Chez nous sous les tropiques, la formule est autre : un pour tous et tous pour un. Oui, en Afrique, la vieillesse n’est pas certes un charme, mais on la vénère. Oui, les «vieux» y constituent une charge. Ils constituent une corvée pour la descendance. Mais l’on se souvient simplement de la charge que nous fûmes pour eux pour leur renvoyer l’ascenseur ou pour boire à leur source. Une source qui ne tarit presque jamais. Car, même après la mort, leurs souvenirs illuminent la cellule de base et par-delà, la société. Nous nous devons de les bercer comme ils l’ont fait pour nous. De sorte qu’on ne refoule pas. Mais on conserve. En Afrique, en tout cas au Sénégal, Mag buur la(le vieillard est roi). Autant dire : ce qu’un vieux veut, Dieu le veut.

 

En Occident, il n’est pas surprenant de renvoyer de vieilles personnes vers des hospices. En France, seules, les âmes sensibles s’étonnent de voir les personnes âgées décimées par la vague de chaleur ou par le froid de canard comme c’est souvent le cas. Ces personnes sont mortes de manque d’affection et de solidarité humaine. Mais la société consumériste occidentale, qui exclut l’humain, ne veut jamais l’admettre. Ceux qui pensent qu’il y a à réserver un autre sort aux personnes âgées doivent déchanter. Dans la patrie des droits de l’Homme, le mot solidarité est un vilain mot.

 

Pourtant, l’humanisme, d’abord thème de l’histoire littéraire né en Italie au cours du XIVe et au début du XVe siècle, renvoyait à une attitude de l’esprit qui mettait l’homme au centre de toutes les interrogations. “Je suis homme, et rien de ce qui est humain ne me demeure étranger”, comme disent les humanistes avec Plutarque.

 

Aujourd’hui, l’évocation de ces courants qui ont influencé les écrits et les pratiques (la morale, la religion…) sont des vieilles vieilleries qui ne s’étudient que dans des thèses et mémoires d’étudiants.
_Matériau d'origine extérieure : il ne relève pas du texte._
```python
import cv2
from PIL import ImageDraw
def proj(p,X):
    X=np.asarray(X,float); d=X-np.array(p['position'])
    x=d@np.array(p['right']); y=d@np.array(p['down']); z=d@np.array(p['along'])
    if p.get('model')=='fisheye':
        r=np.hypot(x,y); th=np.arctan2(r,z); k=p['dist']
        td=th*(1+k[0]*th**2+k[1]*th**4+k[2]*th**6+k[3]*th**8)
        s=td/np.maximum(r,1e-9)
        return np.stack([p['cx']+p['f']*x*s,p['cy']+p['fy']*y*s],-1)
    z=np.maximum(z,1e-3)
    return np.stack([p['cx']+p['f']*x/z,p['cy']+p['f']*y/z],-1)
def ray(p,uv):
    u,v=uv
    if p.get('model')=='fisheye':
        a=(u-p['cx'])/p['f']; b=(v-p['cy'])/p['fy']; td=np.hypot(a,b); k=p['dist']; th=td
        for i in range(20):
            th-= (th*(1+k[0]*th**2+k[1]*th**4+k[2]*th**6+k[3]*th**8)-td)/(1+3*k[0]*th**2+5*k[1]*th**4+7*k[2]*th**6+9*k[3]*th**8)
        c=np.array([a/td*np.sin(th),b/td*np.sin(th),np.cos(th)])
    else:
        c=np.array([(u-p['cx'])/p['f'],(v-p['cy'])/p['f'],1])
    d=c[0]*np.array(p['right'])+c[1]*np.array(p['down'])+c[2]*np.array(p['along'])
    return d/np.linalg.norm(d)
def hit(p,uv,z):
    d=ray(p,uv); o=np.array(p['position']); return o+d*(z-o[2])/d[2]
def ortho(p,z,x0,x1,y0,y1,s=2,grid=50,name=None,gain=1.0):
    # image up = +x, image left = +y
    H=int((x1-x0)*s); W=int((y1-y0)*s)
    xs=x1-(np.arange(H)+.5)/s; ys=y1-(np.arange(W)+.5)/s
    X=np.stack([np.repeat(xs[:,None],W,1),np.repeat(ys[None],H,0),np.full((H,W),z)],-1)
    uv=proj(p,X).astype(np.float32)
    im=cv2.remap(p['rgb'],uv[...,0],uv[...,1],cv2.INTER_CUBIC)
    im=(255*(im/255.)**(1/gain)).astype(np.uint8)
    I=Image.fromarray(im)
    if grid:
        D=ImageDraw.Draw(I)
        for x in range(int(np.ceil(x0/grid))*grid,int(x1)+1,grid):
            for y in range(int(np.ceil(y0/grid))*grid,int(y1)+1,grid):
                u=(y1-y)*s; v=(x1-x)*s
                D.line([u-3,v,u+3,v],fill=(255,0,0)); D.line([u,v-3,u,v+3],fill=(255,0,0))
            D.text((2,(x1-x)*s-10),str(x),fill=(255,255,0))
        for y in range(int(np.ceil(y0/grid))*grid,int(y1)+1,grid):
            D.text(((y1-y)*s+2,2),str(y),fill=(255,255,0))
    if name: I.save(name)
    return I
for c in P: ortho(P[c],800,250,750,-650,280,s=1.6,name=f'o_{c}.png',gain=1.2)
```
Faut-il attendre autre chose d’une société qui se satisfait de la course contre la montre et tend à écraser les valeurs de civilisation au nom de la technologie ? Mère Thérésa doit avoir mal là où elle se trouve. Sœur Emmanuelle a encore du pain sur la planche. Des grains à moudre… Autant dire que, l’Occident, suivant sa pente dangereuse, est mal arrivée, plaçant l’individu au cœur de sa société. L’humanité s’en trouve indignée.